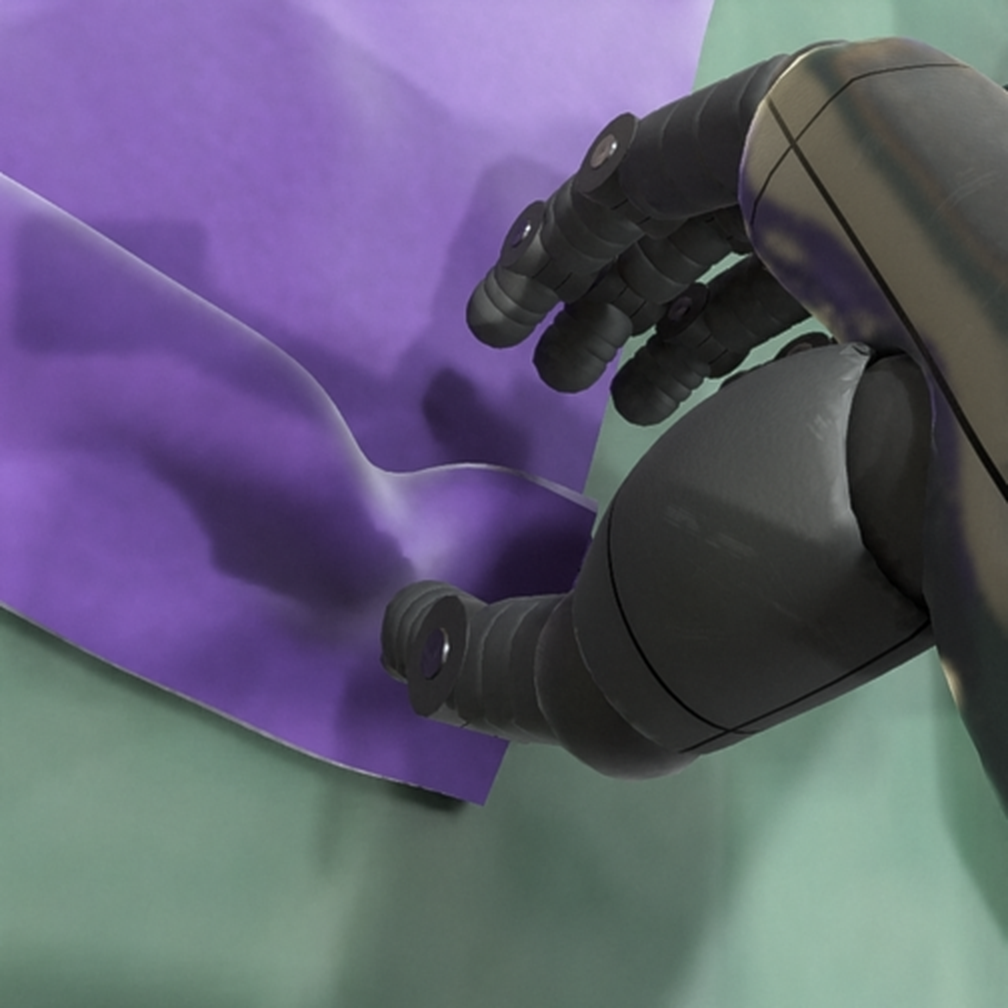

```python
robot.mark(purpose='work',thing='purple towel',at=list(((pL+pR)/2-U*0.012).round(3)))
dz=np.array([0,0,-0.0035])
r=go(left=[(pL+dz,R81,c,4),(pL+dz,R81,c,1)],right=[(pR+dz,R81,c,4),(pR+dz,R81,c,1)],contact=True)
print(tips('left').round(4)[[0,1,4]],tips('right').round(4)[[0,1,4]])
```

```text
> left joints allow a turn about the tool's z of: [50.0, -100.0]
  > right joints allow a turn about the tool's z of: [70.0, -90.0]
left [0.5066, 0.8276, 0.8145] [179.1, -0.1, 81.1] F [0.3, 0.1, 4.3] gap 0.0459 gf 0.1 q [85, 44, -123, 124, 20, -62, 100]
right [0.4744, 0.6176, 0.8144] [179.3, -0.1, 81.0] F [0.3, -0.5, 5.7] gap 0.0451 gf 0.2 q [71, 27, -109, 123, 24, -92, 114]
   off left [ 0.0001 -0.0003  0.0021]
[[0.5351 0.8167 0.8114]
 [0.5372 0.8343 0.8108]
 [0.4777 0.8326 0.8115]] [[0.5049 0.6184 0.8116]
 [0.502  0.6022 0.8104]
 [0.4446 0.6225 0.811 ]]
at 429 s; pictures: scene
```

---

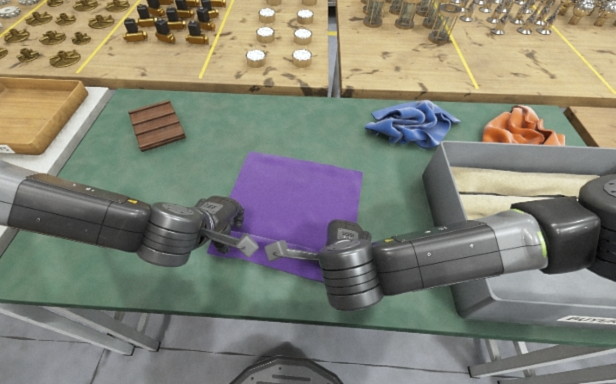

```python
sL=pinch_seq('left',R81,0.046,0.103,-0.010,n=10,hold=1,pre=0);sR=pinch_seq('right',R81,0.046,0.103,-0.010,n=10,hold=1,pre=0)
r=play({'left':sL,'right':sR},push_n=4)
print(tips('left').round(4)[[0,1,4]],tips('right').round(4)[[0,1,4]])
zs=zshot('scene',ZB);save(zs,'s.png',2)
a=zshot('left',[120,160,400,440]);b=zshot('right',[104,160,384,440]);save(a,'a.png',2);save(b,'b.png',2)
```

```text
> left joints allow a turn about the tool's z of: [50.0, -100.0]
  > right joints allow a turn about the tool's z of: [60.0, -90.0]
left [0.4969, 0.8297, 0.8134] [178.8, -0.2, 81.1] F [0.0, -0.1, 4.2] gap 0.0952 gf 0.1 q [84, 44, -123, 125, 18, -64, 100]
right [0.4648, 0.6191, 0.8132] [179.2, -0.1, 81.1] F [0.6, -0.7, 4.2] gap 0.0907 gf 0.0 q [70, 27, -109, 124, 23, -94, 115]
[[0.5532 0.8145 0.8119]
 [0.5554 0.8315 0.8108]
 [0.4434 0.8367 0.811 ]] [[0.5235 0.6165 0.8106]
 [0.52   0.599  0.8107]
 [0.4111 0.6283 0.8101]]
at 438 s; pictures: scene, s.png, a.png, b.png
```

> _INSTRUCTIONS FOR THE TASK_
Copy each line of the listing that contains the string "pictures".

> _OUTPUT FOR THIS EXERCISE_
at 429 s; pictures: scene
at 438 s; pictures: scene, s.png, a.png, b.png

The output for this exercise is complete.